Vues d’Afrique – Sankara de Yohan Malka

France 2021 -1h33 en langue française avec sous-titres anglais.

Thomas Sankara n’a pas été que le président du Burkina Faso, de 1983 à 1987, il a été la révolution qu’aucun chef d’État au monde n’a jamais osé mener. Une révolte anticapitaliste, féministe et écologique au coeur de l’Afrique des années 80. Aujourd’hui, Sankara est devenu une icône pour des milliers de jeunes et inspire même des rappeurs comme Kalash Criminel ou Youssoupha.

Par Corinne Bénichou

Deux mots définissent cet homme intègre : Fierté et dignité ainsi que son slogan «La patrie ou la mort, nous vaincrons ». Avec son compagnon d’armes, son meilleur ami, Blaise Compaoré, ils ont effectué un coup d’état militaire sans violence, ce qui est un exploit en soi.

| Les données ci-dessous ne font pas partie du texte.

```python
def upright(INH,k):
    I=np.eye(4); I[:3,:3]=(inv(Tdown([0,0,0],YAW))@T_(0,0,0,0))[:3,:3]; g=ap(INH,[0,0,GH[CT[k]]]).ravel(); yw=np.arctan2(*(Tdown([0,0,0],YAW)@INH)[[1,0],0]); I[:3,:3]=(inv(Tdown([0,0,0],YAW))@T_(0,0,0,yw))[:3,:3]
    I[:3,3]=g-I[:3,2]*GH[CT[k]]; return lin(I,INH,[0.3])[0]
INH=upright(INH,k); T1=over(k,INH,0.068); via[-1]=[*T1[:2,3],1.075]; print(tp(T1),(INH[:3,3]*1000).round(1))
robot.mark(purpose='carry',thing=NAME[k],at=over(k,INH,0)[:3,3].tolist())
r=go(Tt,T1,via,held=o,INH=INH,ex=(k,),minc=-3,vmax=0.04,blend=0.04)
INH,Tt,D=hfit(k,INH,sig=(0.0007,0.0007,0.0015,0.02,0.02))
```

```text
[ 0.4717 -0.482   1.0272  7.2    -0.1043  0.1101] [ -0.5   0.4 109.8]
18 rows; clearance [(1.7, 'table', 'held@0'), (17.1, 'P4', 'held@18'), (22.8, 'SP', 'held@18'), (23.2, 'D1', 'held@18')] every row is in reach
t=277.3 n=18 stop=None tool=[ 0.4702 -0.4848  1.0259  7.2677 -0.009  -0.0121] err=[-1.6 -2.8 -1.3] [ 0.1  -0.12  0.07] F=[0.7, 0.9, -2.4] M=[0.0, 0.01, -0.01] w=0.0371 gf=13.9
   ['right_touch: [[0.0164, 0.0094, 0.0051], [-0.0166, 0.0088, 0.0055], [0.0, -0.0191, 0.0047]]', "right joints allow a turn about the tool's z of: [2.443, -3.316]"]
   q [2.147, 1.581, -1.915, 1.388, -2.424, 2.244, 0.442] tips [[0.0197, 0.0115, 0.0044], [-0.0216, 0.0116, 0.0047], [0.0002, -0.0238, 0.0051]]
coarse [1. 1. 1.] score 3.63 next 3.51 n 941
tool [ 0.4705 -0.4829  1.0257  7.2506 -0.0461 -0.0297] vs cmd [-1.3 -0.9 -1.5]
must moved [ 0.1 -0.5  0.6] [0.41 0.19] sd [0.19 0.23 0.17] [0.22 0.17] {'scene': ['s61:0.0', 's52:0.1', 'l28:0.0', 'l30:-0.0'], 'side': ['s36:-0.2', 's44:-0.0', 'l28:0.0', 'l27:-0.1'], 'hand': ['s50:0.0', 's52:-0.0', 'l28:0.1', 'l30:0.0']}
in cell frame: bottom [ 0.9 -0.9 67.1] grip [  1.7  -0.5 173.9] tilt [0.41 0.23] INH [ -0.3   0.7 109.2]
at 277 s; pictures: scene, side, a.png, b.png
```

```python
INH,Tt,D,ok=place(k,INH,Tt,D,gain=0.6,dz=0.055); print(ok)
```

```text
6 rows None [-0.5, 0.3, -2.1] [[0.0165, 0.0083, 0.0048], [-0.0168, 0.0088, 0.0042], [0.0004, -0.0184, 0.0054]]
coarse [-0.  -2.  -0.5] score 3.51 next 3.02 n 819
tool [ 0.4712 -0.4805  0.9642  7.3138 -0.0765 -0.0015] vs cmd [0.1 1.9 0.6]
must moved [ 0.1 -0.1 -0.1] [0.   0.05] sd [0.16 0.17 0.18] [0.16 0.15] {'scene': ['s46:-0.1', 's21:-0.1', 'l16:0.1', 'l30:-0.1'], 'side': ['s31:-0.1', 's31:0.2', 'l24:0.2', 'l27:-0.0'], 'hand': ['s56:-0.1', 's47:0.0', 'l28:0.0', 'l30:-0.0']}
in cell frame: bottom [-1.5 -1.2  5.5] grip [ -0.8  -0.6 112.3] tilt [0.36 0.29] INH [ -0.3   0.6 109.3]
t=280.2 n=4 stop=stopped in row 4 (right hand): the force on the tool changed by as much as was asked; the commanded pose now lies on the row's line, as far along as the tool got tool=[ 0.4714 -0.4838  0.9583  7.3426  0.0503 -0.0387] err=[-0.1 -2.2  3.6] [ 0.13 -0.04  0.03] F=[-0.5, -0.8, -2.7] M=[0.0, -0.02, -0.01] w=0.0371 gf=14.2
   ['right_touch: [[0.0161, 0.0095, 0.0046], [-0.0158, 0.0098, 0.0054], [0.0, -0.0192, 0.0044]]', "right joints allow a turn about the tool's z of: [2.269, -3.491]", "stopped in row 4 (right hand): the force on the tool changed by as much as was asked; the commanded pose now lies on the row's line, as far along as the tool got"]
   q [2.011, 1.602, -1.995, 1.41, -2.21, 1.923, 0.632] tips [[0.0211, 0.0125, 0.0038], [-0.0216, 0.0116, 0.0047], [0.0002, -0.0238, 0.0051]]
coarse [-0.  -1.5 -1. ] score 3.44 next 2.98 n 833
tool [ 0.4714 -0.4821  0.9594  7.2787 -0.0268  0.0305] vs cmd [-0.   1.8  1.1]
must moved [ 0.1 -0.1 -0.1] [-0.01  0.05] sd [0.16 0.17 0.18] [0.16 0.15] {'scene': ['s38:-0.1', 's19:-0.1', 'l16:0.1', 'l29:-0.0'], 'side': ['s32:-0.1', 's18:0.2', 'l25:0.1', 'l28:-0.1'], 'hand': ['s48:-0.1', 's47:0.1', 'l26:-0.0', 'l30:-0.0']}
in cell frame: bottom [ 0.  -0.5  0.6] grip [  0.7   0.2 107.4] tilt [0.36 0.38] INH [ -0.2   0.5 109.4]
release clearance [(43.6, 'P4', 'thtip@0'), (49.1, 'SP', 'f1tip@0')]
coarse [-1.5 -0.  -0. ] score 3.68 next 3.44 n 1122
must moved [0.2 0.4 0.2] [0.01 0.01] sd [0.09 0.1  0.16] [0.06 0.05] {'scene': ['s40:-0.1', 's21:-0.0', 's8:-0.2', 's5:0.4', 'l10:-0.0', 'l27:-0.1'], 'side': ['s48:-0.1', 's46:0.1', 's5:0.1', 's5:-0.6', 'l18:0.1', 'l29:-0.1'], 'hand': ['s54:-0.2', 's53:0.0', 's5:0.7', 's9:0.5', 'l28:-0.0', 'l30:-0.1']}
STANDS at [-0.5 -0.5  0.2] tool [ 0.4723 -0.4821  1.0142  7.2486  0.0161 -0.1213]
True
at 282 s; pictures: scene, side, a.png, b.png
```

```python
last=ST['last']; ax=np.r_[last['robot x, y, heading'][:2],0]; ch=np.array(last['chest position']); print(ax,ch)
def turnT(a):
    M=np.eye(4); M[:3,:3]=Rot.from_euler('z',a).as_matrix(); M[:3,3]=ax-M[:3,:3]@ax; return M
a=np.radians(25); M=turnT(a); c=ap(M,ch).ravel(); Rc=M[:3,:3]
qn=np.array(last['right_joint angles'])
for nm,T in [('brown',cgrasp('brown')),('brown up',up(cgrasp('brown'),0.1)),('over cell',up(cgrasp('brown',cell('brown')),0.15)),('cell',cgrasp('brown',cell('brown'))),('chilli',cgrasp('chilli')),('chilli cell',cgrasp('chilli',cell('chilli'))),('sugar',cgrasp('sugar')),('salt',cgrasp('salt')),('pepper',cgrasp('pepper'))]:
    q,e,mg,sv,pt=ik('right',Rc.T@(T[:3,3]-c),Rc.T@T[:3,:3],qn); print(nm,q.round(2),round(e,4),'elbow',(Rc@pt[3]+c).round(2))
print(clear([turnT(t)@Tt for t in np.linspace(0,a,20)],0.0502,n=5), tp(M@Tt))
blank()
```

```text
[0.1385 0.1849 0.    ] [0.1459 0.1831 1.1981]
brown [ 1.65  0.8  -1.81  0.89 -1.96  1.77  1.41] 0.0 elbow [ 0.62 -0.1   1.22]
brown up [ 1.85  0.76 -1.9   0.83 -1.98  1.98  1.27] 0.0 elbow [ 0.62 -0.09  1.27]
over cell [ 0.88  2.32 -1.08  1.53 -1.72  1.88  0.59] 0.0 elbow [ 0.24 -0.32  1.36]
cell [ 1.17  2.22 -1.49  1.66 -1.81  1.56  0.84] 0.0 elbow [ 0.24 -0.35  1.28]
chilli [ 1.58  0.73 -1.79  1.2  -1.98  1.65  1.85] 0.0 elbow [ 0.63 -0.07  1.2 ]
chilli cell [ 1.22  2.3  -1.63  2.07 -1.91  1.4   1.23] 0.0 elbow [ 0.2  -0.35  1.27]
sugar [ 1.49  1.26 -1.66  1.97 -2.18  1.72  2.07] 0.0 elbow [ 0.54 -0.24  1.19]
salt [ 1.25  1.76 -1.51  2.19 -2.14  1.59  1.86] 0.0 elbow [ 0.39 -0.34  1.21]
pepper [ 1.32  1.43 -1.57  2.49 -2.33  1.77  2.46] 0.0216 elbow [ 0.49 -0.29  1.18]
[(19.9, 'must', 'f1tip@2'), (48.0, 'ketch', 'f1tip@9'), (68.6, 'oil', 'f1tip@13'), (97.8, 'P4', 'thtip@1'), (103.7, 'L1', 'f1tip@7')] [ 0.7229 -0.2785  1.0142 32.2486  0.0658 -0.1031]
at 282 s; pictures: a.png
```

Le 4 août 1984, Thomas Sankara rebaptise la Haute-Volta en la nommant Burkina Faso*.

Ce modèle de féminisme, non seulement dans ses paroles mais aussi dans ses actes, a inclus les femmes dans son gouvernement à hauteur de trente pour cent. Avant-gardiste et visionnaire, Sankara défait l’image du président africain en influençant les actions écologiques, l’anti-impérialisme et le panafricanisme. La corruption et l’accumulation des biens sont donc révolues, ce qui dérange l’Europe et l’Amérique. L’attitude condescendante de François Mitterrand en est la preuve vivante .

« Il faut choisir entre le champagne pour quelques-uns ou l’eau potable pour tous ! »

L‘adage veut qu’on n’est jamais trahi que par les siens. Compaoré ne déroge pas à la règle. Il assassine son camarade de combat le 15 octobre 1987 pour prendre sa place jusqu’en 2014, année de la manifestation citoyenne, incluant la jeunesse burkinabé, qui le destituera de ses fonctions en trois jours. Le traître se réfugiera en Côte d’Ivoire pendant quarante ans avant d’être condamné par contumace à la prison à vie verdict du tribunal militaire de Ouagadougou, en avril dernier après un procès qui a duré six mois.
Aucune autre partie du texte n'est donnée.